This is equally clear in the judgment of Liang Kun, CTO of Shumei Technology: 'Currently, achieving 100% blockade of gray industry activities is not realistic.'

However, it must be clarified that not all AI scenarios prioritize security first.

In many exploratory and peripheral businesses, enterprises still prioritize effectiveness. For example, internal knowledge assistants, marketing content generation, and data analysis Copilots either do not access sensitive data or lack execution permissions. Even if model deviations occur, the risks are relatively controllable. In these scenarios, enterprises are more concerned with return on investment than the completeness of security governance.

The real turning point occurs when AI begins to enter core business processes. In scenarios involving customer data, transaction decisions, production scheduling, and risk control audits, enterprises often rapidly tighten their strategies, making security a hard constraint.

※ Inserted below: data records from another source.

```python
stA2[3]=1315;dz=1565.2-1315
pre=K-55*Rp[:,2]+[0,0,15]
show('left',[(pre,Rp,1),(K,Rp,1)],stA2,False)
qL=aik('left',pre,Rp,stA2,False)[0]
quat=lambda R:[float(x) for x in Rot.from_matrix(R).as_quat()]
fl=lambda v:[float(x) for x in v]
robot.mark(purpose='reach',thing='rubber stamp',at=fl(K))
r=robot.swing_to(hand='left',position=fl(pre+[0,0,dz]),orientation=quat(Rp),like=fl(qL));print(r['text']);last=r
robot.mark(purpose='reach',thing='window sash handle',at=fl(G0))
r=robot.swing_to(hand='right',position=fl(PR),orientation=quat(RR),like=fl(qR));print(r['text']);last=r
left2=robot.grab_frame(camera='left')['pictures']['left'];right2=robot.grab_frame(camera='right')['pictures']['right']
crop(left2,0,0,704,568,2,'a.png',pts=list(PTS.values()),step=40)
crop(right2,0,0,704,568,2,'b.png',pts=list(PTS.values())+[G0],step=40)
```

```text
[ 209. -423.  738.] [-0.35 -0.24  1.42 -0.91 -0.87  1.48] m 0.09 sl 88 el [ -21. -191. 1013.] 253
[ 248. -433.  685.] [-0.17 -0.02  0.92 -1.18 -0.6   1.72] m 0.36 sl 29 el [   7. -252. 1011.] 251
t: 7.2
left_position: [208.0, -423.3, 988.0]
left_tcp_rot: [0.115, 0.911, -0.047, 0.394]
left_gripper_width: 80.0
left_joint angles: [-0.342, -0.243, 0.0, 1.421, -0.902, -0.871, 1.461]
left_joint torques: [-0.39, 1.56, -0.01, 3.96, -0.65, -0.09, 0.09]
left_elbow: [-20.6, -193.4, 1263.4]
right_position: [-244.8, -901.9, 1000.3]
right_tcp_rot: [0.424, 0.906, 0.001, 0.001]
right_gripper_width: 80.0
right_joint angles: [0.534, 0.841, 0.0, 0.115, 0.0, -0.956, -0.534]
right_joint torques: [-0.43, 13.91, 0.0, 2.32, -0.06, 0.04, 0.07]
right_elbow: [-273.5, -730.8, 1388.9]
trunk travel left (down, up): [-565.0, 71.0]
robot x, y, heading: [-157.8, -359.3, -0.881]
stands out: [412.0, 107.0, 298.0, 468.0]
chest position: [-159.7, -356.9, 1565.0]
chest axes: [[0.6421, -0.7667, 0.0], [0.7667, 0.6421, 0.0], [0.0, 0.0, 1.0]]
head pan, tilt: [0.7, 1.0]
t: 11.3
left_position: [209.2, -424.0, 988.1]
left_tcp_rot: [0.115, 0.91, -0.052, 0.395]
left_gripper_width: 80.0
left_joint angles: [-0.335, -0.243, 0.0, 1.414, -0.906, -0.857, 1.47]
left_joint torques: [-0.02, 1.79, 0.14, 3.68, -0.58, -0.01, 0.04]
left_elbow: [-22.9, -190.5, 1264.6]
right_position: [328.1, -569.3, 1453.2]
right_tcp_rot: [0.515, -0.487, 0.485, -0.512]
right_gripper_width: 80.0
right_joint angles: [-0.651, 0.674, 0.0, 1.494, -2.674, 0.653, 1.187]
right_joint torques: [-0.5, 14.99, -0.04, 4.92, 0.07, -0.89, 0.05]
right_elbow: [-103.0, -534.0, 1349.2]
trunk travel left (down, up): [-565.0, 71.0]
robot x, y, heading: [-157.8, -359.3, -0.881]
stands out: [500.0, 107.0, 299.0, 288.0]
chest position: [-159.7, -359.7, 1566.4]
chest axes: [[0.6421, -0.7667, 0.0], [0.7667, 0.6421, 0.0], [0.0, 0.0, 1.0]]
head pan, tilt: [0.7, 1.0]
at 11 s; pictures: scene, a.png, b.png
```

This cognitive shift has directly led to three noticeable changes in usage patterns.

The first shift is from 'functional' to 'controllable'.

Once security is prioritized, enterprises typically start to restrict the range of data that models can access. Data that was once fully accessible is now segmented for hierarchical, domain-specific, and scenario-based utilization. RAG retrieval no longer "recalls from the entire library" but is limited to audited knowledge collections. This may lead to a decrease in model accuracy for certain tasks and impact recall rates, necessitating the business side to invest more effort in data governance and structuring.

However, this is not a technological setback. For enterprises, they prefer to sacrifice some effectiveness rather than endure uncontrollable risks.

The second transition is from "usable" to "auditable."

As AI is integrated into formal production environments, the capability to audit and trace becomes a crucial threshold. Can prompts be traced? What retrieval content did the model reference? Which tools did the Agent invoke, at what time, and with what permissions? These questions, once considered engineering details, are now included in acceptance checklists.

This directly increases system complexity and costs, such as longer call chains, increased latency, and higher computational resource consumption. Nevertheless, in ToB scenarios, explainability often surpasses extreme efficiency. Being able to clarify what transpired has become more important than how quickly it runs.

The third shift is from "automated" to "semi-automated."

In numerous core business scenarios, enterprises have opted not for fully automated Agent execution but instead adopted a "suggestion + human review + execution isolation" model. AI offers decision-making suggestions, humans complete the final confirmation, and critical operations are isolated from production systems. This mode clearly extends processes and restricts scheduling scale, but it aligns with the current risk tolerance of enterprises.

At this stage, the role of security is no longer to enhance interception rates but to prevent system失控 (loss of control). Through these practices, enterprises have gradually established a clear internal stratification. Peripheral businesses can tolerate more uncertainty, with security requirements taking a backseat; core businesses must prioritize security, with significantly lower allowed automation levels.

It is worth noting that this stratification is not static. As security capabilities mature and governance experience accumulates, some processes that initially required human intervention may gradually be entrusted to AI.

From this perspective, security in the AI era is no longer a matter of "existence" but "degree." By restricting data, tightening permissions, and introducing auditing, inevitable risks are controlled within an acceptable range for enterprises. The deepening of these security practices not only modifies enterprises' paths for AI governance but also fundamentally changes the industry's perception of AI security.

Epilogue:

It is foreseeable that for a considerable period, AI security cannot be completely resolved through a one-time solution.

During this process, the utilization of AI by enterprises will continue to diverge, with edge businesses prioritizing efficiency and output, while core businesses will maintain long-term caution. Automation will not simply "achieve success in one step" but will gradually advance around permission control, audit mechanisms, and responsibility boundaries. The capabilities of AI will continue to enhance, but the scope for its autonomous decision-making will not necessarily expand in tandem.

For the security industry, this also signifies a long-term adjustment. The value of relying solely on post-event detection will continue to diminish, while the ability to participate in system design, permission governance, and operational constraints will become increasingly critical. Security is no longer just a standalone product but more akin to a prerequisite for the operation of AI systems.

From this perspective, the key to whether AI truly enters core businesses on a large scale does not lie in how much the model capabilities have improved, but rather in whether, once problems arise, the system can be promptly halted, the process can be traced back, and responsibilities can be clearly defined.

Until these issues are resolved, security will remain the most practical and challenging hurdle to overcome in the implementation of AI.